Dentro desse movimento, Agtechs e Foodtechs despontam como alguns dos segmentos mais dinâmicos. Essas startups vêm redesenhando a forma como os alimentos são produzidos, desenvolvidos e consumidos, impulsionadas tanto pelas mudanças climáticas quanto pelas novas expectativas dos consumidores. Dados do Rural Tech Report 2025 mostram que o Brasil recebeu R$ 627,2 milhões em investimentos em agtechs e foodtechs apenas no primeiro semestre de 2025, com destaque para o aporte de R$ 280 milhões na Mombak, startup focada em reflorestamento. Na mesma direção, o Radar Agtech Brasil registrou um crescimento de 224% no número de incubadoras e de 90% nas aceleradoras voltadas ao agro entre 2023 e 2024.

Esses números refletem uma aceleração na adoção de tecnologias voltadas à regeneração de solos, biotecnologia, redução de insumos químicos e desenvolvimento de alimentos mais saudáveis e resilientes. Mais do que mitigar impactos ambientais, essas soluções buscam aumentar produtividade, eficiência e competitividade ao longo de toda a cadeia de valor.

Em paralelo, a economia circular avança como uma nova lógica de negócios na região. Iniciativas como o Plano Nacional de Economia Circular 2025–2034, lançado pelo governo brasileiro, estabelecem metas para transformar resíduos em ativos, estimular o uso de materiais de base biológica e promover embalagens regenerativas. Esse ambiente regulatório e de mercado tem aproximado startups de cadeias produtivas inteiras, abrindo espaço para modelos que nascem alinhados à escassez de recursos, às novas regulações ambientais e às demandas de consumidores e empresas.
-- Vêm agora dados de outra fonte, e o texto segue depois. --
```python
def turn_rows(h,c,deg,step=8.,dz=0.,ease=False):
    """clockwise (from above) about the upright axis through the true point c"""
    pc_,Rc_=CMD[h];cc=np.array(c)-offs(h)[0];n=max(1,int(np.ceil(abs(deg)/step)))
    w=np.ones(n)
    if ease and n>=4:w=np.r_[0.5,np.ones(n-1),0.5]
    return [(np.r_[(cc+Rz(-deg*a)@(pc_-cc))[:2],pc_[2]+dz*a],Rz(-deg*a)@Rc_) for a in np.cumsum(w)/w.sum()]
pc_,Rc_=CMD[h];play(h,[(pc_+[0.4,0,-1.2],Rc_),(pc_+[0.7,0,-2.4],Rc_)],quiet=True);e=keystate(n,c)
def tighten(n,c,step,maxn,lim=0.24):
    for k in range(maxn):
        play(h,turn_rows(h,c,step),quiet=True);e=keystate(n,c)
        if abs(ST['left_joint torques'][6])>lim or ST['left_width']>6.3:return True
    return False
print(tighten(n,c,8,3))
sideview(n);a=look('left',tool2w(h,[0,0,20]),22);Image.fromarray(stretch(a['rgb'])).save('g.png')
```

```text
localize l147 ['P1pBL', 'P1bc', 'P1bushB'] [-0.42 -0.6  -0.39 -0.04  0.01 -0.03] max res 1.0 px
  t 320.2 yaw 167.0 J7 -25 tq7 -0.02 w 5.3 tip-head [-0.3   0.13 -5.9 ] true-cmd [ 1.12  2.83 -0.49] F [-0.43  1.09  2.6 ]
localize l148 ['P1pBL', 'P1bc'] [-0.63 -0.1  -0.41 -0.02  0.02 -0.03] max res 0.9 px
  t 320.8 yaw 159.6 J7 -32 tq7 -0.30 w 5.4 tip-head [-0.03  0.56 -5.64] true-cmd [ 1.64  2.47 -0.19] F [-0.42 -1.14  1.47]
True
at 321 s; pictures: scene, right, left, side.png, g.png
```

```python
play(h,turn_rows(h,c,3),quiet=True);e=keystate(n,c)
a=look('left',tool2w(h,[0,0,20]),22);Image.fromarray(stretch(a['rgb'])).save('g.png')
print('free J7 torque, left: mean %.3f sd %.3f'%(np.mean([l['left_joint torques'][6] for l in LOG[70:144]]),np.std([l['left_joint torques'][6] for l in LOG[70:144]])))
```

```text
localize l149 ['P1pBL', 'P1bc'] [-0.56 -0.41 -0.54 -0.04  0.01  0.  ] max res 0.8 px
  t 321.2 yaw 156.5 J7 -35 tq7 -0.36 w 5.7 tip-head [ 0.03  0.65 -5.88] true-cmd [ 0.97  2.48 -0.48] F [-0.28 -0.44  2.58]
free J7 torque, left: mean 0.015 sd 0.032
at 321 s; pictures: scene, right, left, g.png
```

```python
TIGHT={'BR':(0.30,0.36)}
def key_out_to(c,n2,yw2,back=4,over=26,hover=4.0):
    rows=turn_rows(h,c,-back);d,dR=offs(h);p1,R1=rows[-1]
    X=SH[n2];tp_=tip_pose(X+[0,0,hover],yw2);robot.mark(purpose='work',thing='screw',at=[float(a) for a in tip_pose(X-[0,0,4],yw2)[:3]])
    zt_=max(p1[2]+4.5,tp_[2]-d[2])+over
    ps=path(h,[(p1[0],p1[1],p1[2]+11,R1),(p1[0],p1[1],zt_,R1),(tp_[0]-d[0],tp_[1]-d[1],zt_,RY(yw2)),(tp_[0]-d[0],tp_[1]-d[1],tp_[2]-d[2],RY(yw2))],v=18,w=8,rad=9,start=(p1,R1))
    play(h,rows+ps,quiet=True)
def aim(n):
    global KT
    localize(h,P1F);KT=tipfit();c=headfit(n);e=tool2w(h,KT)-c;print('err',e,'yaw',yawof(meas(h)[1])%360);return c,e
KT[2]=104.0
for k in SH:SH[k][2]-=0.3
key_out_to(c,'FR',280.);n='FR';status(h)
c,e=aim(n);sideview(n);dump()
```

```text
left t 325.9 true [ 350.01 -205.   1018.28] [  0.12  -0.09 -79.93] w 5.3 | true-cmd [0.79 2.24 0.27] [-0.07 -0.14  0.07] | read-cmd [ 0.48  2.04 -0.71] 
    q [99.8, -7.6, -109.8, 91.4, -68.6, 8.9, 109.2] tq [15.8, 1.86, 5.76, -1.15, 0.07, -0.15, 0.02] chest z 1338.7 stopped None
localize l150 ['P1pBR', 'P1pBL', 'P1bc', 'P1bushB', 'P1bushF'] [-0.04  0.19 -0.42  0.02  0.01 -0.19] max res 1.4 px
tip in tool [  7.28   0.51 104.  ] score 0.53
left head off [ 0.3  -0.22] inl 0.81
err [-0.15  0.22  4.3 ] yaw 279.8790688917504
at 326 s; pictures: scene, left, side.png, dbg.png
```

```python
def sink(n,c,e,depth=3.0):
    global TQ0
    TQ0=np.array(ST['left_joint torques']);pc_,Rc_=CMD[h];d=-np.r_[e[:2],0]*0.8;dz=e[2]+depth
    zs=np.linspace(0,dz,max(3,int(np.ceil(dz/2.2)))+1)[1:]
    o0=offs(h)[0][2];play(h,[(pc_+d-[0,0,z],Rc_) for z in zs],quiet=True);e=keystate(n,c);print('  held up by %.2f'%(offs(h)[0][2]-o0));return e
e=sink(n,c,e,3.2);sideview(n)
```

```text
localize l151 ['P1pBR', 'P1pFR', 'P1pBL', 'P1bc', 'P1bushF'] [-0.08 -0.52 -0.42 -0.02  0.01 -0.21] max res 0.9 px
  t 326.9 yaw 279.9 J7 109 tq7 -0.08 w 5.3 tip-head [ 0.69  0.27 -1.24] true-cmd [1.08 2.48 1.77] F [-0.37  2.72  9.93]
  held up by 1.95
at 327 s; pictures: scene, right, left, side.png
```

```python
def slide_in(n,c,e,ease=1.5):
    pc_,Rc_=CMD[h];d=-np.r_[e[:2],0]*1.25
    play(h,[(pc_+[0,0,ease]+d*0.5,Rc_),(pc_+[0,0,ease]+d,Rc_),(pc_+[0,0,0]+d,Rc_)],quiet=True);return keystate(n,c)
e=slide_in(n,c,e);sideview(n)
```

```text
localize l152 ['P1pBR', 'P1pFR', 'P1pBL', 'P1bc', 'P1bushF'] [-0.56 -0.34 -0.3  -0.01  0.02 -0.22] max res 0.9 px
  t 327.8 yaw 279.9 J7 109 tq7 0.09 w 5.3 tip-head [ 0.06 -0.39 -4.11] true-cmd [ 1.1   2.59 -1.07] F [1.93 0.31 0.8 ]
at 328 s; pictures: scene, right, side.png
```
Para Humberto Matsuda, esse cenário sinaliza uma mudança estrutural na forma de investir. “Impacto ambiental deixou de ser um bônus e passou a ser parte central da lógica de negócios. As maiores oportunidades estão em startups que resolvem problemas climáticos estruturais da região e, ao mesmo tempo, entregam eficiência, escala e retorno”, conclui.